Un parent violent ou menaçant pourra entraîner le changement d'école de son enfant - Crédit Zinfos974 - Société


Un décret publié mercredi 29 juillet au Journal officiel autorise l'administration à réaffecter un élève dans un autre établissement scolaire lorsque le comportement d'un parent ou d'un membre de sa famille compromet gravement le fonctionnement de l'école ou la sécurité de la communauté éducative.

Le texte s'applique aux écoles primaires, aux collèges et aux lycées. Il vise les situations où l'attitude d'un proche, en lien avec la scolarité de l'enfant, représente un risque avéré pour la santé ou la sécurité d'un enseignant, d'un personnel ou d'un autre membre de l'établissement.

La procédure varie selon le niveau scolaire. Dans le primaire, le directeur d'école doit saisir le directeur académique des services de l'Éducation nationale (Dasen), qui peut alors demander au maire de radier l'élève et de l'inscrire dans une autre école de la commune. Pour les collèges et lycées, le Dasen prononce directement la nouvelle affectation, après avoir entendu la famille. Le décret prévoit un accompagnement pédagogique, éducatif et social renforcé pour l'élève concerné jusqu'à la fin de l'année scolaire.

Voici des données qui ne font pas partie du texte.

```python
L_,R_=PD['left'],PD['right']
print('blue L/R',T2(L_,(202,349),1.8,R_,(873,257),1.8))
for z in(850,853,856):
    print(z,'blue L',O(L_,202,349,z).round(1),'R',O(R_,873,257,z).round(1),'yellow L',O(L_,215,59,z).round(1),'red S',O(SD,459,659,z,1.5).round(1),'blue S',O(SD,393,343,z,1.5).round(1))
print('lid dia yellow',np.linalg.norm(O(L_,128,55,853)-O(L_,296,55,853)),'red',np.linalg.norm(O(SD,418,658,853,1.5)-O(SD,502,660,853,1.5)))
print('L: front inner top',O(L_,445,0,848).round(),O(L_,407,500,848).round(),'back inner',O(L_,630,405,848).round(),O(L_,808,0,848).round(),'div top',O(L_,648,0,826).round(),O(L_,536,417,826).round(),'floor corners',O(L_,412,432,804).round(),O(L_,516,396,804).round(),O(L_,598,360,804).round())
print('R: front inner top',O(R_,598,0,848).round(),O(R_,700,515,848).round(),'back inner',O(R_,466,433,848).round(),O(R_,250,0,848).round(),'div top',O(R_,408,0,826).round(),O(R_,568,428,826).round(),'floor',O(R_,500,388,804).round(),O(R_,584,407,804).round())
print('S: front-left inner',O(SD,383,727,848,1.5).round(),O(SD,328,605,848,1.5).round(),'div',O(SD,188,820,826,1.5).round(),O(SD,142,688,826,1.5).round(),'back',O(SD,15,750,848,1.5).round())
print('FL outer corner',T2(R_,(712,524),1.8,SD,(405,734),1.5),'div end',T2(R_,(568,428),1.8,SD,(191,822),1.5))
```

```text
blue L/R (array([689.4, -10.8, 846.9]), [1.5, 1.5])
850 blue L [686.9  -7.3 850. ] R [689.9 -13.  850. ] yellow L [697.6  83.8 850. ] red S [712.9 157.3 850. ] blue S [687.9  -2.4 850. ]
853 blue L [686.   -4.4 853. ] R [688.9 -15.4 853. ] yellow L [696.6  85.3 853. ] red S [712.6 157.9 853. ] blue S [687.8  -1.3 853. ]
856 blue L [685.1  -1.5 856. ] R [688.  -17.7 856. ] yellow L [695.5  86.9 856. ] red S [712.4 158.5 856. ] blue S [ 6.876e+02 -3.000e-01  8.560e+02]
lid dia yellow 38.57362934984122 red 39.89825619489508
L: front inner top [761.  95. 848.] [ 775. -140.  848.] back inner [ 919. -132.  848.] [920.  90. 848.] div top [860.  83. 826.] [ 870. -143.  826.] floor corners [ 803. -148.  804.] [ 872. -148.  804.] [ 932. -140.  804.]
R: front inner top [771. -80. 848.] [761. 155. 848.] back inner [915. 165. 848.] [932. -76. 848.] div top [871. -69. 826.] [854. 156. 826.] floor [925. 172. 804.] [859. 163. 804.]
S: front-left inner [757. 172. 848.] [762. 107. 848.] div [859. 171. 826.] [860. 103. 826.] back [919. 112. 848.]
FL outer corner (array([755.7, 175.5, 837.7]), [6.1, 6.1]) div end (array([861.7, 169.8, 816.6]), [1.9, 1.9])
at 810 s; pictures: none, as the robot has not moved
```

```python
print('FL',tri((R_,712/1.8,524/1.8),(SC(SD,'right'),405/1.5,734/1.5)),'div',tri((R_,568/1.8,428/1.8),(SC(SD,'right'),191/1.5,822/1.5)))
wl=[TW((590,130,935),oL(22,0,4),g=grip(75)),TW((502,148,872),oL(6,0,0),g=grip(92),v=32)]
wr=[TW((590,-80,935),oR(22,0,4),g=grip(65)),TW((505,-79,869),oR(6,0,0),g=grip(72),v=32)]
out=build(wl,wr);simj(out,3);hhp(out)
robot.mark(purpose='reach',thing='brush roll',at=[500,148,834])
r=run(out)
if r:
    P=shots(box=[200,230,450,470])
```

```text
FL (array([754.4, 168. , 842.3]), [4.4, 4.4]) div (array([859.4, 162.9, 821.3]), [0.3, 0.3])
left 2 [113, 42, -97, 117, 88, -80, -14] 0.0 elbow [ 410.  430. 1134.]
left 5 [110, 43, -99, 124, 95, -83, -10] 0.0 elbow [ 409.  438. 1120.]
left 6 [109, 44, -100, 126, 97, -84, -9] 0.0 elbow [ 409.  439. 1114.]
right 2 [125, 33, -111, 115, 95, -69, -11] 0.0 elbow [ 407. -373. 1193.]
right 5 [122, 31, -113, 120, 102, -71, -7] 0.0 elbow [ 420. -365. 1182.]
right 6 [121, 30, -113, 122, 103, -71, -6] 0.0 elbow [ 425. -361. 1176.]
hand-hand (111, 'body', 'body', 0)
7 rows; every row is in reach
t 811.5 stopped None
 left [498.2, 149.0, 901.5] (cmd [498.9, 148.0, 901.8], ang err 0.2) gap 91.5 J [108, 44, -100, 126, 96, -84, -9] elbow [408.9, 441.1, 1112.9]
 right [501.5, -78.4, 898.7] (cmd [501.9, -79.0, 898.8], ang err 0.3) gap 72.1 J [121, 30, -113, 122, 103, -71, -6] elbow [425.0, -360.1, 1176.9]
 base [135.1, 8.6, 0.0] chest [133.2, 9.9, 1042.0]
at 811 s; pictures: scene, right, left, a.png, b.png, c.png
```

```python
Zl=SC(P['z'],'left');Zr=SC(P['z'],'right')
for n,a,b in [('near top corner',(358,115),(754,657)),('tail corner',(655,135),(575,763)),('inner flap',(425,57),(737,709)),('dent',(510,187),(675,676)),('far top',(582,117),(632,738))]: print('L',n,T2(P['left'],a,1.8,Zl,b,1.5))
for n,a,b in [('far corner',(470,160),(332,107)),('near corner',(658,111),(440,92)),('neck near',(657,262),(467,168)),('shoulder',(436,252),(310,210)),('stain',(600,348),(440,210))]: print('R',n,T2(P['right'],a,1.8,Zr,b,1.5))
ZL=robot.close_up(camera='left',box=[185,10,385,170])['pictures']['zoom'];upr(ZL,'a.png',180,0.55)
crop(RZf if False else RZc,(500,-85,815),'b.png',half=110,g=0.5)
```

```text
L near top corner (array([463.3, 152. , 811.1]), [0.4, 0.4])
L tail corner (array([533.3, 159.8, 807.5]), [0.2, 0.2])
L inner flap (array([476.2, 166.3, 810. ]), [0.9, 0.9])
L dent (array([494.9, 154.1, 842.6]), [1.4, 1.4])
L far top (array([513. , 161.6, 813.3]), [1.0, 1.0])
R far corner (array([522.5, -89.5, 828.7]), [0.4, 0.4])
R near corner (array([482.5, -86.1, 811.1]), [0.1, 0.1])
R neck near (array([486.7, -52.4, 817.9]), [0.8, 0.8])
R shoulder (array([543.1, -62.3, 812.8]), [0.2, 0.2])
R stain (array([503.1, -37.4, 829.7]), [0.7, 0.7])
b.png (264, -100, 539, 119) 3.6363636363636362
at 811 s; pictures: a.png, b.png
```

La mesure a provoqué une opposition franche de plusieurs syndicats d'enseignants et de représentants de parents d'élèves, qui estiment que l'enfant se retrouve sanctionné pour des actes dont il n'est pas responsable. Début juillet, ces organisations avaient quitté une réunion organisée par le ministère pour signifier leur refus. La FCPE avait dénoncé une disposition faisant porter à l'élève la responsabilité des agissements de ses parents.

Le ministère de l'Éducation nationale justifie le décret par la nécessité de protéger les équipes éducatives. Selon ses dernières données, quatre incidents graves pour 1 000 élèves ont été recensés dans les écoles primaires au cours de l'année scolaire 2024-2025. Les violences verbales représentent près de la moitié de ces signalements et, dans un tiers des cas, elles sont le fait de familles. Les personnels de l'Éducation nationale sont les principales victimes de ces incidents.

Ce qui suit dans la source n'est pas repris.